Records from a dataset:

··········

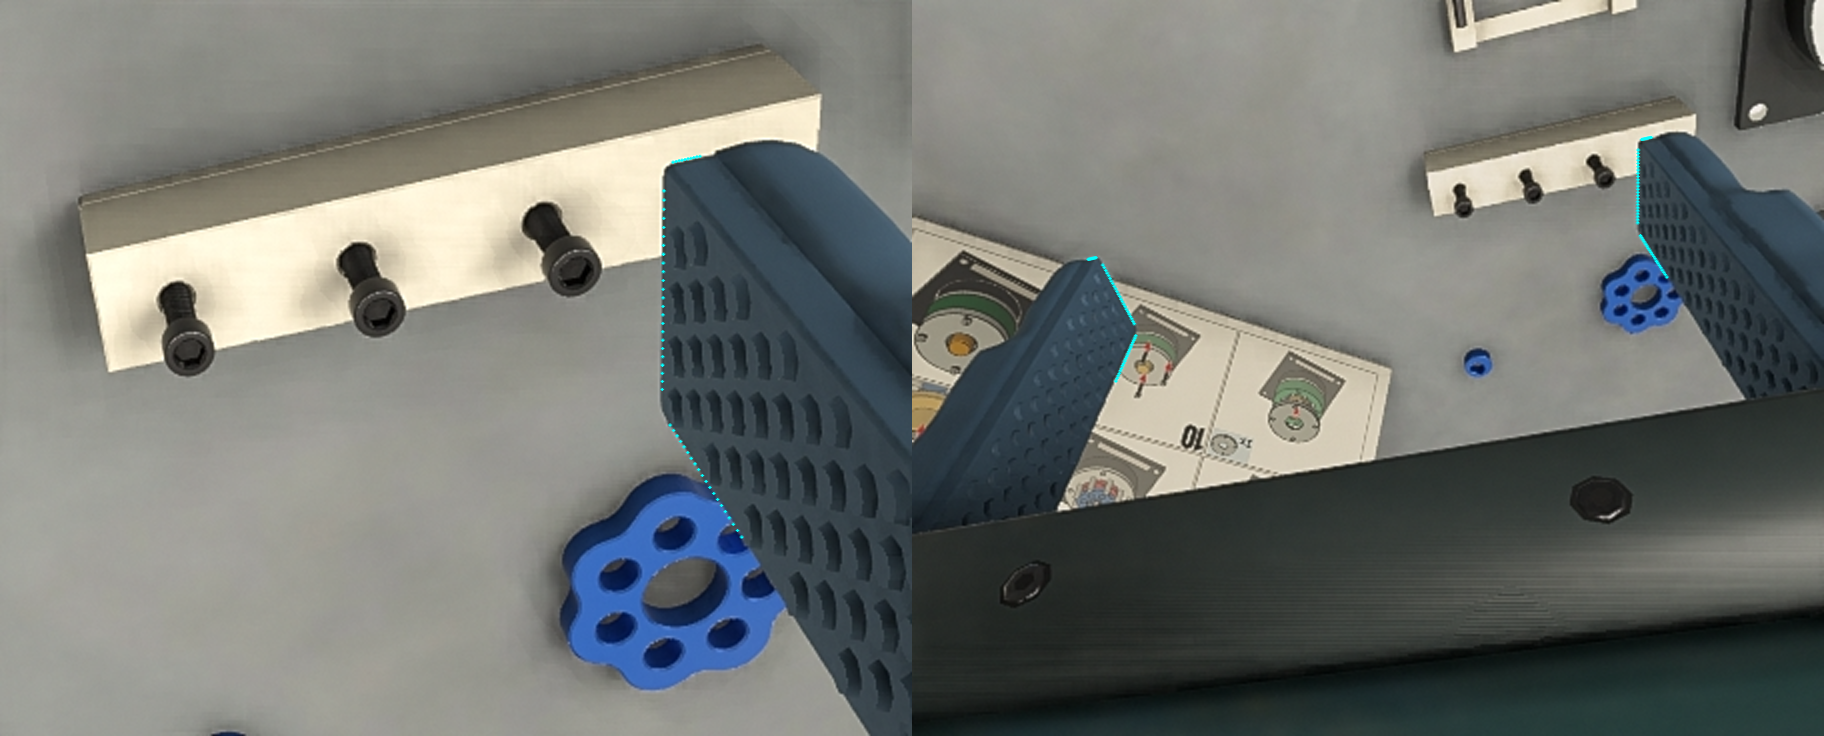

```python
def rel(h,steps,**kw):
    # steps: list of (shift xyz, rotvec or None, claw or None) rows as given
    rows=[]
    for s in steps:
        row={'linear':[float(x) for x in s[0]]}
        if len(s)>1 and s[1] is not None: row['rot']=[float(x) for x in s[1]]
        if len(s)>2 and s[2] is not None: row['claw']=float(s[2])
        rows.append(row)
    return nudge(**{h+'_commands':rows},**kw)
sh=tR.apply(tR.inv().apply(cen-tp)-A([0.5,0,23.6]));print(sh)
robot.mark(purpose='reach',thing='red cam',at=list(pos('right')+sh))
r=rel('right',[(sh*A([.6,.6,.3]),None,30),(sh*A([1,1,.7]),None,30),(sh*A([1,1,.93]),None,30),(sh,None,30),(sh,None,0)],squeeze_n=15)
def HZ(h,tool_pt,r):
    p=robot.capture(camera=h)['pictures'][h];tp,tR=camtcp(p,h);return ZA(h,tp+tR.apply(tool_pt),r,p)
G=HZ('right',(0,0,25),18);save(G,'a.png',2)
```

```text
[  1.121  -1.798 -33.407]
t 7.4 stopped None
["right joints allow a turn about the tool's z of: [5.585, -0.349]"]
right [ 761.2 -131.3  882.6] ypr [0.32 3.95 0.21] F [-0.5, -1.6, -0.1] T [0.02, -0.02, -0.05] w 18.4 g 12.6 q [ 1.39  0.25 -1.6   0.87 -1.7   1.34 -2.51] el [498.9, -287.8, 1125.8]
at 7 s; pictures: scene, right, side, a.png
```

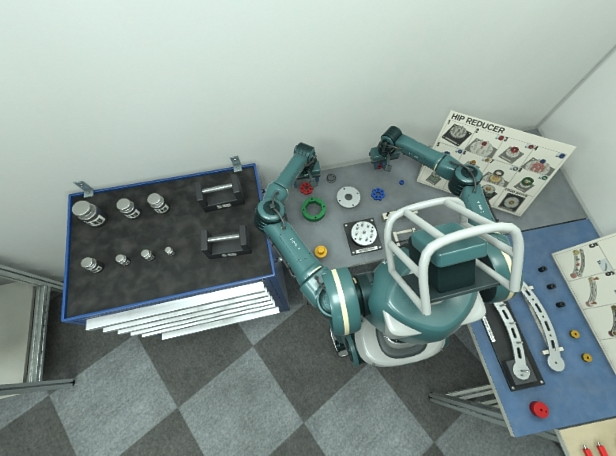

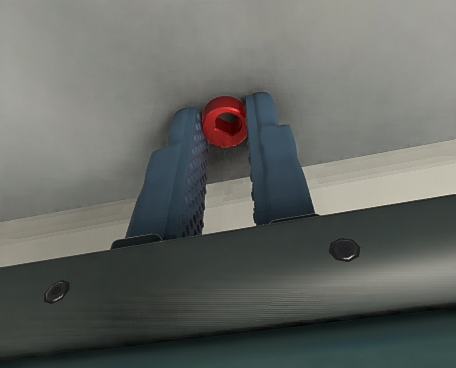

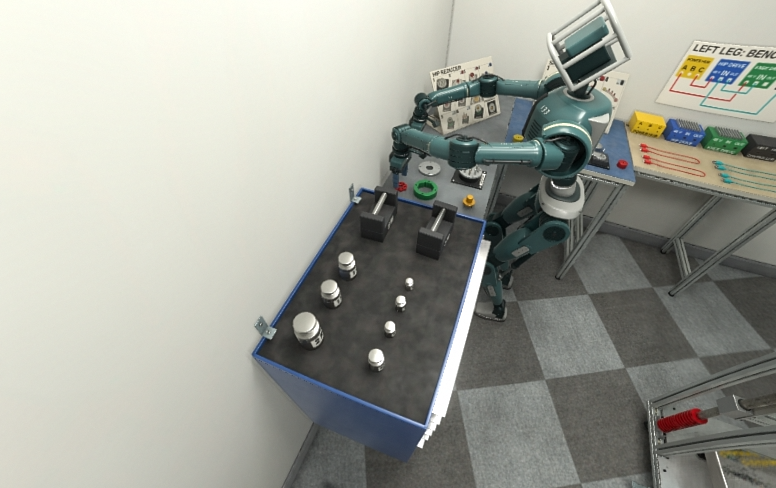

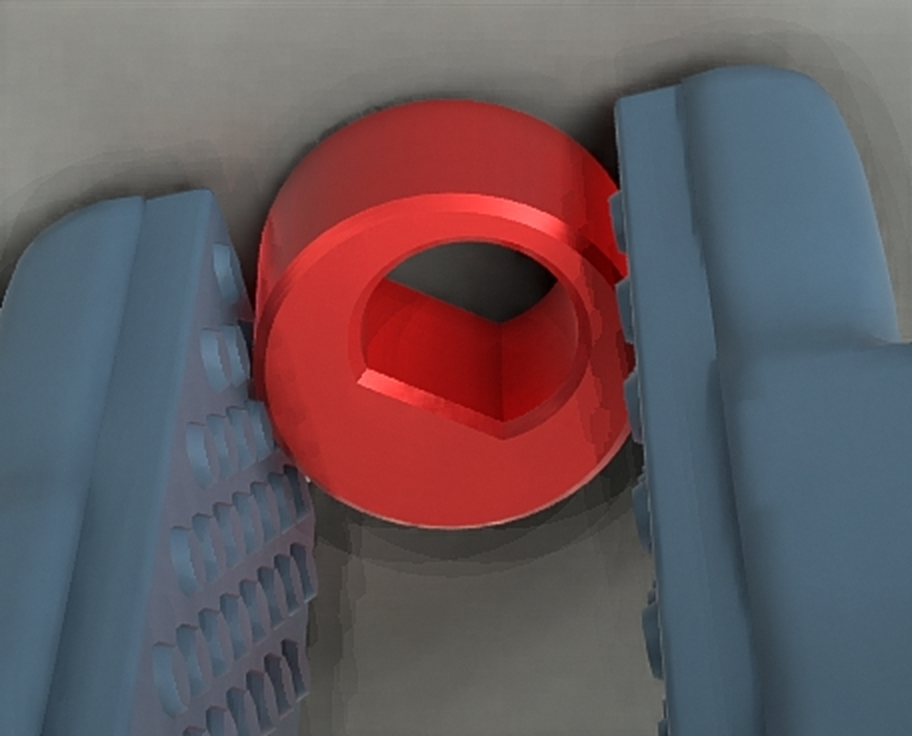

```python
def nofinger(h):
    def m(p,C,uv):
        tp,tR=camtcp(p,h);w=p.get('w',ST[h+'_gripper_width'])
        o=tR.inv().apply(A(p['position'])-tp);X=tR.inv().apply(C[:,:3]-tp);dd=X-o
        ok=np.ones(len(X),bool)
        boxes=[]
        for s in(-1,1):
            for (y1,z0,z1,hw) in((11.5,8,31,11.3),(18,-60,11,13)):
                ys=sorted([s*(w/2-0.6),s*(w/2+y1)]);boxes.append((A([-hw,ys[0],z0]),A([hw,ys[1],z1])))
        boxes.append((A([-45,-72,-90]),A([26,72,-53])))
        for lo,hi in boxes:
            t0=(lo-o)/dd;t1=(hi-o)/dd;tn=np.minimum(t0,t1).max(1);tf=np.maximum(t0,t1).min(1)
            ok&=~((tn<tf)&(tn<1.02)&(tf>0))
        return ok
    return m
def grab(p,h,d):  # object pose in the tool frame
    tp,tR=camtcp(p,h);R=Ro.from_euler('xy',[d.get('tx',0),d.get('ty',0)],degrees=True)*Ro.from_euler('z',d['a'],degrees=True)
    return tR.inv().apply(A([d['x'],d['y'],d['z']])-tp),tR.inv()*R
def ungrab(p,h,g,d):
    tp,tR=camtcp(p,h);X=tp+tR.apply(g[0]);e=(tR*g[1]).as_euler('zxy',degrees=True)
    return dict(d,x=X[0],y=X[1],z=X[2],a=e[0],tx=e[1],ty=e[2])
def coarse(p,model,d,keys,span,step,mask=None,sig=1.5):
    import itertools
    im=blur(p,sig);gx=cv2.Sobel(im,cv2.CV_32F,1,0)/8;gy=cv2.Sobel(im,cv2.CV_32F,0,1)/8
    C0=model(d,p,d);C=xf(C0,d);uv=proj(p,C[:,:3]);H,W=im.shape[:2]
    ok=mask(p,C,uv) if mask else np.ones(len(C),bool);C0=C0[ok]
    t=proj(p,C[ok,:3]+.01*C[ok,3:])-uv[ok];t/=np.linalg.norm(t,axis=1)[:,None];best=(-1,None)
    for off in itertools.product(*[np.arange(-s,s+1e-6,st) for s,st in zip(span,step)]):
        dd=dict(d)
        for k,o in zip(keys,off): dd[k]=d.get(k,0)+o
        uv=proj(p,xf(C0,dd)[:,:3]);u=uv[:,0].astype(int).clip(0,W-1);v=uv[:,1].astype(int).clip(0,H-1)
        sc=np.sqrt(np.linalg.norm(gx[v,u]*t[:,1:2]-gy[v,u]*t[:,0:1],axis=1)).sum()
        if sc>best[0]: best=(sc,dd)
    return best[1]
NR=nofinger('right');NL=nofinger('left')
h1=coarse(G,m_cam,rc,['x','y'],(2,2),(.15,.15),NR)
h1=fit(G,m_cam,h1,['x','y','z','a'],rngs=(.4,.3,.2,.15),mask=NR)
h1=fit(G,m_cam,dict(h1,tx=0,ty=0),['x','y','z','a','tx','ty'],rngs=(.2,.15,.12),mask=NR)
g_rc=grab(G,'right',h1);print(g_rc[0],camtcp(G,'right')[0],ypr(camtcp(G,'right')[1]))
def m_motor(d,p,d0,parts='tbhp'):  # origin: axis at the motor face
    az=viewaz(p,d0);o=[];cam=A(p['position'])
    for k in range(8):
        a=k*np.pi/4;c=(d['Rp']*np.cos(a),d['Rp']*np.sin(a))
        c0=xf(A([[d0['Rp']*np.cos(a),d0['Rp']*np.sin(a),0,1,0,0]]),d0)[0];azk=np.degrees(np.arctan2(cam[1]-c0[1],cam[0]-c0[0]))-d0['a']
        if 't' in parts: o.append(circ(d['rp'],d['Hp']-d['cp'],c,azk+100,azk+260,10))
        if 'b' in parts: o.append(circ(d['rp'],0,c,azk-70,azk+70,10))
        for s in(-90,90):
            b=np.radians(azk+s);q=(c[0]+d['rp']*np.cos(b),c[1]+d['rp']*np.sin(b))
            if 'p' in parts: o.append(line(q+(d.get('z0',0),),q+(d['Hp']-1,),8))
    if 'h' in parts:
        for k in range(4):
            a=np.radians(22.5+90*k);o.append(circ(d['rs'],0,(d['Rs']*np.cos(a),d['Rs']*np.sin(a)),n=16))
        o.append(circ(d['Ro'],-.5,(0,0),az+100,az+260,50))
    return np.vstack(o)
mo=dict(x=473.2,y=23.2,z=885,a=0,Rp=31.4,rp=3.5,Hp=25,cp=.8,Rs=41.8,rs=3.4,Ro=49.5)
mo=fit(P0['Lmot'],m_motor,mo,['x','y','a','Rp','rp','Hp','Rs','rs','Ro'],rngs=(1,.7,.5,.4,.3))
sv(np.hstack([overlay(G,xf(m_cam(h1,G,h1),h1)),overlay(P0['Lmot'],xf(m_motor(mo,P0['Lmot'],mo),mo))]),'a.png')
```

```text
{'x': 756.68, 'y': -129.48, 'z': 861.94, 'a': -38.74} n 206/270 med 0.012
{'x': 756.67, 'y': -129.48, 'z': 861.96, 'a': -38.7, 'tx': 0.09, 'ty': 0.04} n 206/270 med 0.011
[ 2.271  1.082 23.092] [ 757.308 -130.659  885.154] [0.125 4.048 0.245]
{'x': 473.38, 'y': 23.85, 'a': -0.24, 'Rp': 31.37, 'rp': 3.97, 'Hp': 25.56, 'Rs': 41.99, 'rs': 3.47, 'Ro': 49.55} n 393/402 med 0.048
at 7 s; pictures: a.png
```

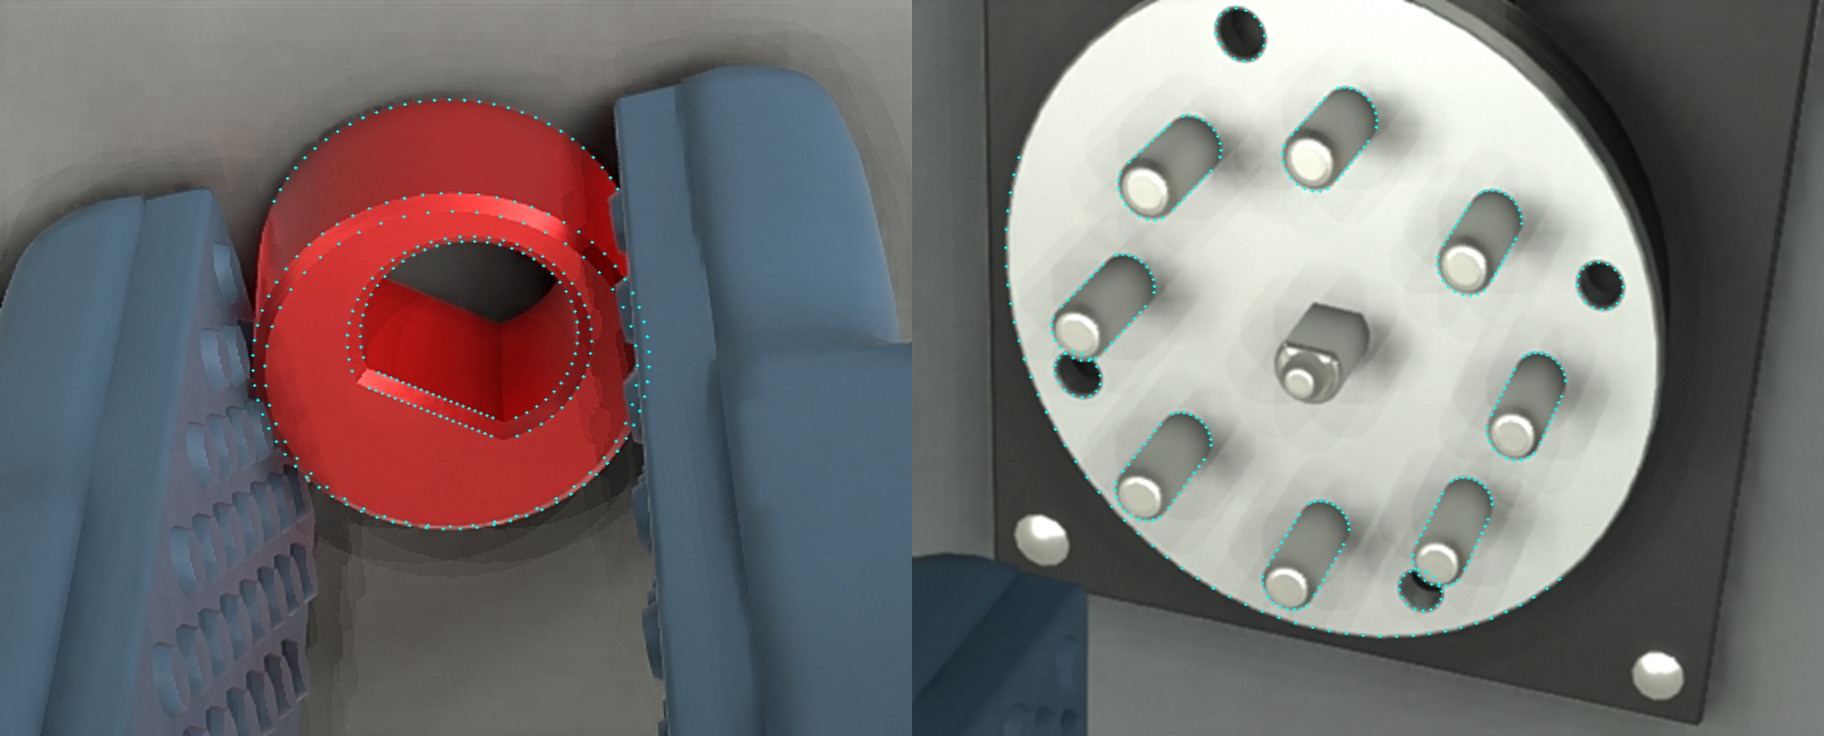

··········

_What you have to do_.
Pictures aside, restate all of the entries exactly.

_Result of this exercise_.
```python
def rel(h,steps,**kw):
    # steps: list of (shift xyz, rotvec or None, claw or None) rows as given
    rows=[]
    for s in steps:
        row={'linear':[float(x) for x in s[0]]}
        if len(s)>1 and s[1] is not None: row['rot']=[float(x) for x in s[1]]
        if len(s)>2 and s[2] is not None: row['claw']=float(s[2])
        rows.append(row)
    return nudge(**{h+'_commands':rows},**kw)
sh=tR.apply(tR.inv().apply(cen-tp)-A([0.5,0,23.6]));print(sh)
robot.mark(purpose='reach',thing='red cam',at=list(pos('right')+sh))
r=rel('right',[(sh*A([.6,.6,.3]),None,30),(sh*A([1,1,.7]),None,30),(sh*A([1,1,.93]),None,30),(sh,None,30),(sh,None,0)],squeeze_n=15)
def HZ(h,tool_pt,r):
    p=robot.capture(camera=h)['pictures'][h];tp,tR=camtcp(p,h);return ZA(h,tp+tR.apply(tool_pt),r,p)
G=HZ('right',(0,0,25),18);save(G,'a.png',2)
```

```text
[  1.121  -1.798 -33.407]
t 7.4 stopped None
["right joints allow a turn about the tool's z of: [5.585, -0.349]"]
right [ 761.2 -131.3  882.6] ypr [0.32 3.95 0.21] F [-0.5, -1.6, -0.1] T [0.02, -0.02, -0.05] w 18.4 g 12.6 q [ 1.39  0.25 -1.6   0.87 -1.7   1.34 -2.51] el [498.9, -287.8, 1125.8]
at 7 s; pictures: scene, right, side, a.png
```





```python
def nofinger(h):
    def m(p,C,uv):
        tp,tR=camtcp(p,h);w=p.get('w',ST[h+'_gripper_width'])
        o=tR.inv().apply(A(p['position'])-tp);X=tR.inv().apply(C[:,:3]-tp);dd=X-o
        ok=np.ones(len(X),bool)
        boxes=[]
        for s in(-1,1):
            for (y1,z0,z1,hw) in((11.5,8,31,11.3),(18,-60,11,13)):
                ys=sorted([s*(w/2-0.6),s*(w/2+y1)]);boxes.append((A([-hw,ys[0],z0]),A([hw,ys[1],z1])))
        boxes.append((A([-45,-72,-90]),A([26,72,-53])))
        for lo,hi in boxes:
            t0=(lo-o)/dd;t1=(hi-o)/dd;tn=np.minimum(t0,t1).max(1);tf=np.maximum(t0,t1).min(1)
            ok&=~((tn<tf)&(tn<1.02)&(tf>0))
        return ok
    return m
def grab(p,h,d):  # object pose in the tool frame
    tp,tR=camtcp(p,h);R=Ro.from_euler('xy',[d.get('tx',0),d.get('ty',0)],degrees=True)*Ro.from_euler('z',d['a'],degrees=True)
    return tR.inv().apply(A([d['x'],d['y'],d['z']])-tp),tR.inv()*R
def ungrab(p,h,g,d):
    tp,tR=camtcp(p,h);X=tp+tR.apply(g[0]);e=(tR*g[1]).as_euler('zxy',degrees=True)
    return dict(d,x=X[0],y=X[1],z=X[2],a=e[0],tx=e[1],ty=e[2])
def coarse(p,model,d,keys,span,step,mask=None,sig=1.5):
    import itertools
    im=blur(p,sig);gx=cv2.Sobel(im,cv2.CV_32F,1,0)/8;gy=cv2.Sobel(im,cv2.CV_32F,0,1)/8
    C0=model(d,p,d);C=xf(C0,d);uv=proj(p,C[:,:3]);H,W=im.shape[:2]
    ok=mask(p,C,uv) if mask else np.ones(len(C),bool);C0=C0[ok]
    t=proj(p,C[ok,:3]+.01*C[ok,3:])-uv[ok];t/=np.linalg.norm(t,axis=1)[:,None];best=(-1,None)
    for off in itertools.product(*[np.arange(-s,s+1e-6,st) for s,st in zip(span,step)]):
        dd=dict(d)
        for k,o in zip(keys,off): dd[k]=d.get(k,0)+o
        uv=proj(p,xf(C0,dd)[:,:3]);u=uv[:,0].astype(int).clip(0,W-1);v=uv[:,1].astype(int).clip(0,H-1)
        sc=np.sqrt(np.linalg.norm(gx[v,u]*t[:,1:2]-gy[v,u]*t[:,0:1],axis=1)).sum()
        if sc>best[0]: best=(sc,dd)
    return best[1]
NR=nofinger('right');NL=nofinger('left')
h1=coarse(G,m_cam,rc,['x','y'],(2,2),(.15,.15),NR)
h1=fit(G,m_cam,h1,['x','y','z','a'],rngs=(.4,.3,.2,.15),mask=NR)
h1=fit(G,m_cam,dict(h1,tx=0,ty=0),['x','y','z','a','tx','ty'],rngs=(.2,.15,.12),mask=NR)
g_rc=grab(G,'right',h1);print(g_rc[0],camtcp(G,'right')[0],ypr(camtcp(G,'right')[1]))
def m_motor(d,p,d0,parts='tbhp'):  # origin: axis at the motor face
    az=viewaz(p,d0);o=[];cam=A(p['position'])
    for k in range(8):
        a=k*np.pi/4;c=(d['Rp']*np.cos(a),d['Rp']*np.sin(a))
        c0=xf(A([[d0['Rp']*np.cos(a),d0['Rp']*np.sin(a),0,1,0,0]]),d0)[0];azk=np.degrees(np.arctan2(cam[1]-c0[1],cam[0]-c0[0]))-d0['a']
        if 't' in parts: o.append(circ(d['rp'],d['Hp']-d['cp'],c,azk+100,azk+260,10))
        if 'b' in parts: o.append(circ(d['rp'],0,c,azk-70,azk+70,10))
        for s in(-90,90):
            b=np.radians(azk+s);q=(c[0]+d['rp']*np.cos(b),c[1]+d['rp']*np.sin(b))
            if 'p' in parts: o.append(line(q+(d.get('z0',0),),q+(d['Hp']-1,),8))
    if 'h' in parts:
        for k in range(4):
            a=np.radians(22.5+90*k);o.append(circ(d['rs'],0,(d['Rs']*np.cos(a),d['Rs']*np.sin(a)),n=16))
        o.append(circ(d['Ro'],-.5,(0,0),az+100,az+260,50))
    return np.vstack(o)
mo=dict(x=473.2,y=23.2,z=885,a=0,Rp=31.4,rp=3.5,Hp=25,cp=.8,Rs=41.8,rs=3.4,Ro=49.5)
mo=fit(P0['Lmot'],m_motor,mo,['x','y','a','Rp','rp','Hp','Rs','rs','Ro'],rngs=(1,.7,.5,.4,.3))
sv(np.hstack([overlay(G,xf(m_cam(h1,G,h1),h1)),overlay(P0['Lmot'],xf(m_motor(mo,P0['Lmot'],mo),mo))]),'a.png')
```

```text
{'x': 756.68, 'y': -129.48, 'z': 861.94, 'a': -38.74} n 206/270 med 0.012
{'x': 756.67, 'y': -129.48, 'z': 861.96, 'a': -38.7, 'tx': 0.09, 'ty': 0.04} n 206/270 med 0.011
[ 2.271  1.082 23.092] [ 757.308 -130.659  885.154] [0.125 4.048 0.245]
{'x': 473.38, 'y': 23.85, 'a': -0.24, 'Rp': 31.37, 'rp': 3.97, 'Hp': 25.56, 'Rs': 41.99, 'rs': 3.47, 'Ro': 49.55} n 393/402 med 0.048
at 7 s; pictures: a.png
```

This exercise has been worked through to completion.